Sunbirth
Enthralling and surreal, An Yu’s dystopian novel Sunbirth reconsiders approaches to the end of the world.
Though the citizens of Five Poems Lake have had twelve years to adjust to the incremental loss of the sun, they still feel unprepared for its final disappearance. As society breaks down, an unlucky number turn into Beacons, their heads consumed by orbs that light and warm the darkened streets. Dong Ji and her sister, the novel’s narrator, are spared from this fate: Before their father died, he warned Dong Ji not to attempt to become a sun unto herself.
The novel shifts between a select period of befores and afters with mournful clarity, though it is tender and sparing with its details from the time when the sun’s presence was taken for granted.
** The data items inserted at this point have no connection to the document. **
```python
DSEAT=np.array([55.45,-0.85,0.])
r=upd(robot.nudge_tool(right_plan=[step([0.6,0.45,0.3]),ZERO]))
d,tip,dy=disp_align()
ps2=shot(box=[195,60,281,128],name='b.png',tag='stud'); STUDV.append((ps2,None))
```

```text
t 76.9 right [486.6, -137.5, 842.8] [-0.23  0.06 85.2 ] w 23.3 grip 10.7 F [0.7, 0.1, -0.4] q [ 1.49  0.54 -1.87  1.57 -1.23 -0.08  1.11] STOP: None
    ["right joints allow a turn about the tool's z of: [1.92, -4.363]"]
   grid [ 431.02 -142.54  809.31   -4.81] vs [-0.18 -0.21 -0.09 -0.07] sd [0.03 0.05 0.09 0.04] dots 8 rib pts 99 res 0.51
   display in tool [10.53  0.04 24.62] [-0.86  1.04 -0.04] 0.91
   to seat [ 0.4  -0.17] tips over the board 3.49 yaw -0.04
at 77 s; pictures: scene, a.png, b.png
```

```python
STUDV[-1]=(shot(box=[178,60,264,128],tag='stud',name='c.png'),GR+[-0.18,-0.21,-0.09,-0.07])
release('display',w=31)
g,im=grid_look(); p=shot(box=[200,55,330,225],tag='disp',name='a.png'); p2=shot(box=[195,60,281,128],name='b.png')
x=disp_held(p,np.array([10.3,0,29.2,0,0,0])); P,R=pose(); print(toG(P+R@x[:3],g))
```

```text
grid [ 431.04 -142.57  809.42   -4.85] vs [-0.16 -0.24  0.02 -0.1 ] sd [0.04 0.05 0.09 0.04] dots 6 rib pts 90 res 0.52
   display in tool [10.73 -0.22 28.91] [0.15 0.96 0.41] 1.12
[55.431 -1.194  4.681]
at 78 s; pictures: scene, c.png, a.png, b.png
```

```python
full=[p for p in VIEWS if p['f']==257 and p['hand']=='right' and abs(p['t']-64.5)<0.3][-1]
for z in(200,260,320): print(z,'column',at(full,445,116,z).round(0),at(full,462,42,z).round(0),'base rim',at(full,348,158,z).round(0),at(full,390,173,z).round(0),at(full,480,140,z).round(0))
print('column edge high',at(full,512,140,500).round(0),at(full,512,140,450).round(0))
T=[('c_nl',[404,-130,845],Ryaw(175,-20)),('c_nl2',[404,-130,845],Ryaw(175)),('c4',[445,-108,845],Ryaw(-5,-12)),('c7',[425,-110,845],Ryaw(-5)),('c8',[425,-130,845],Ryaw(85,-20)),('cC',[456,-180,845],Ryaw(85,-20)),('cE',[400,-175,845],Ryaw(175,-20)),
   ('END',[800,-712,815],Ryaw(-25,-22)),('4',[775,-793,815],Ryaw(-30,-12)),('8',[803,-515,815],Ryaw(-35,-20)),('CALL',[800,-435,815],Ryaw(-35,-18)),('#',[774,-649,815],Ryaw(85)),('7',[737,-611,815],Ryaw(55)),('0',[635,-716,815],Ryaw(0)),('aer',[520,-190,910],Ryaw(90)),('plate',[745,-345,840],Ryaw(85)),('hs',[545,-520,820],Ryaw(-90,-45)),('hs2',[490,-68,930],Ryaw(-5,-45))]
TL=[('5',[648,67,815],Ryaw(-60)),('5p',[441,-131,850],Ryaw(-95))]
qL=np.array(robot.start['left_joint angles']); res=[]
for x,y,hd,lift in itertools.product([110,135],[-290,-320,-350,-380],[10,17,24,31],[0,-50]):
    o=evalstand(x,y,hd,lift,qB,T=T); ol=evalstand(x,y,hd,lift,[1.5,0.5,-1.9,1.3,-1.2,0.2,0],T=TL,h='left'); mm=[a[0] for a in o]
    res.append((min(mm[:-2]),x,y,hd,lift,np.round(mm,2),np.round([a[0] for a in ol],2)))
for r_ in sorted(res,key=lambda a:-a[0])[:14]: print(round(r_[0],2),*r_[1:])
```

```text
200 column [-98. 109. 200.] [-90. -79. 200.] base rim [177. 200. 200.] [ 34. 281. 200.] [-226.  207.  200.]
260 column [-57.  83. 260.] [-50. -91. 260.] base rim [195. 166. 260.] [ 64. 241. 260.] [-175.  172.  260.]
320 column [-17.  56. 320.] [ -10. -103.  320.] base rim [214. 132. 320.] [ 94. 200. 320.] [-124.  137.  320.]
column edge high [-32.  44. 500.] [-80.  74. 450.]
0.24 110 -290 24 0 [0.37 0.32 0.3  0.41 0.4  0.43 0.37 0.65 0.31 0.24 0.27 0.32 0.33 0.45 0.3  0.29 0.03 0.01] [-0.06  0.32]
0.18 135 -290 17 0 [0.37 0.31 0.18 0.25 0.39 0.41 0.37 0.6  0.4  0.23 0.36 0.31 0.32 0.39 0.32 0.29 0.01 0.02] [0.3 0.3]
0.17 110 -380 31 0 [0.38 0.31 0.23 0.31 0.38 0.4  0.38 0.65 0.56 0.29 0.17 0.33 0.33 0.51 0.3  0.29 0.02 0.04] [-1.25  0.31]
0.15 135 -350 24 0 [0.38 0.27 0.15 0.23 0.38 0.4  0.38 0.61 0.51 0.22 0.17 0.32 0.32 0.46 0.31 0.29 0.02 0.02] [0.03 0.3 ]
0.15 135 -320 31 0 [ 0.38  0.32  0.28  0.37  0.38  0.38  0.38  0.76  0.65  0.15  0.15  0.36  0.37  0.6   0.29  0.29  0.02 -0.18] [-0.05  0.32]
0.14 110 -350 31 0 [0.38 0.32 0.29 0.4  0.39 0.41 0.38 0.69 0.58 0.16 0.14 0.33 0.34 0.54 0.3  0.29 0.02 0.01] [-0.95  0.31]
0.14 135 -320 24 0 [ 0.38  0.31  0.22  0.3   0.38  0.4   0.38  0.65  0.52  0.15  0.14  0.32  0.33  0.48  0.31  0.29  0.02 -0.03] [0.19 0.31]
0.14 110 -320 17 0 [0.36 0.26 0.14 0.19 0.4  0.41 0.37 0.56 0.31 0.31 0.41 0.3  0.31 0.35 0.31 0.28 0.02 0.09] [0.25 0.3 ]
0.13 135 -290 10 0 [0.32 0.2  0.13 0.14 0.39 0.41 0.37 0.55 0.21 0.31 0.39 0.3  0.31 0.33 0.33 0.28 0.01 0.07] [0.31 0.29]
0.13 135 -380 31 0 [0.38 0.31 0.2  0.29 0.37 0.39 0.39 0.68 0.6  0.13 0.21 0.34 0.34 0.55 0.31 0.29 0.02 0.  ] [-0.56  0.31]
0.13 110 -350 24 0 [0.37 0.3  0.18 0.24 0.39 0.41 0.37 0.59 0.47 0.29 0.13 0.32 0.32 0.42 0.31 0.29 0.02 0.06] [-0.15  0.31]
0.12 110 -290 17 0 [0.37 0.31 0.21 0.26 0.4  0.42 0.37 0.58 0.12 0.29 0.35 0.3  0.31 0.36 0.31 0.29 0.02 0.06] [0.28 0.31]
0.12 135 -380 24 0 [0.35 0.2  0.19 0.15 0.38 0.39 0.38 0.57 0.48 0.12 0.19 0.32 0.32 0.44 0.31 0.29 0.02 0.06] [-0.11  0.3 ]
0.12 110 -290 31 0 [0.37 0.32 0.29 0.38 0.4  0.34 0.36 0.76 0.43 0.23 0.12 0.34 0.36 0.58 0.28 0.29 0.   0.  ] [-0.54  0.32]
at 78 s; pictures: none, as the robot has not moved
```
The narrator, who runs her family’s pharmacy until daily social functions break down, remembers the cool of lake water on her skin on hot days back then, though the lake has been frozen for years. She remembers the pride of being an honest policeman’s daughter, too, though this inheritance is challenged by the photograph that she and Dong Ji find among their father’s ashes—of a Beacon, years before Beacons were known to exist.
The novel’s shift from covering the daily habits of troubled subsistence living toward chaos is abrupt, imparting the inherent fears of apocalyptic disarray. Though the Beacons come to represent humanity-consuming despair, their extinguishable light not reaching the corners that it needs to, stronger flares are lit: In the form of love between sisters, the protection offered by a childhood friend, and the comfort of maintaining a family altar, making bird’s nest soup, or consoling a lonely neighbor.
Sunbirth is an illuminating novel about what people choose to preserve at the end of the world.